Konferensi Tunza (Bandung Berkebun 3)

Edukasi di Bandung Berkebun Dalam salah satu tulisannya di Kompasiana, mantan Menteri Riset dan Teknologi Indonesia, Kusmayanto Kadiman mengutarakan idenya untuk memanfaatkan lahan kosong. Diantaranya lahan terbuka yang dikelola PT Jasa Marga dan dibiarkan hanya ditumbuhi rumput. Sayang sekali pak KK tidak aktif di twitter sehingga tidak bertemu dengan Ridwan Kamil yang melihat banyak lahan menganggur lewat Google Earth dan menggagas urban farming.

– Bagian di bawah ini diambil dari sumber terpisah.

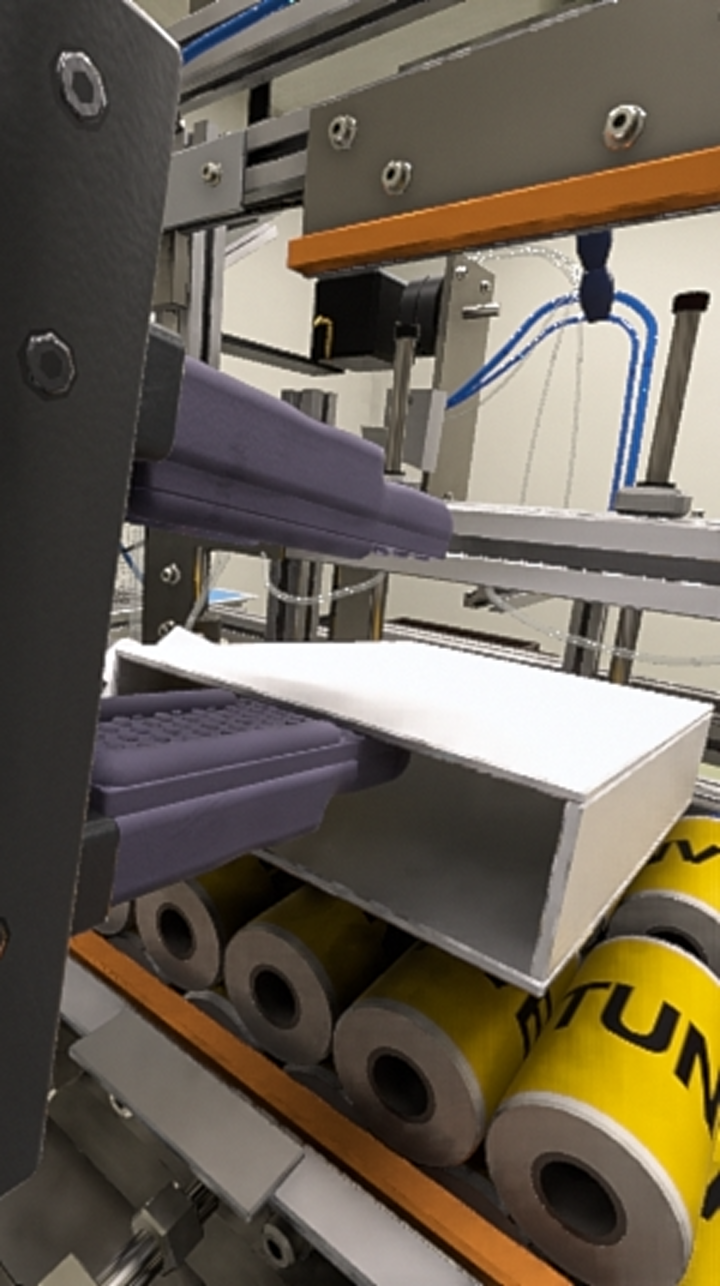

Kolaborasi  dua orang hebat ini pastilah akan mempercepat proses penghijauan kembali lahan menganggur. Karena hanya berbekal 19.600 lebih followers dan aktif bertwitter ria, Ridwan Kamil mampu membangun komunitas Indonesia Berkebun tanpa modal. Setiap follower menyumbang, entah tanah kosong, kompos, bibit, pengetahuan cara bertani organik dan waktu serta tenaga. Para followers tersebut bergabung dengan komunitas berkebun dikotanya masing seperti : Jakarta Berkebun, Bandung Berkebun, Banten Berkebun, Makasar Berkeb...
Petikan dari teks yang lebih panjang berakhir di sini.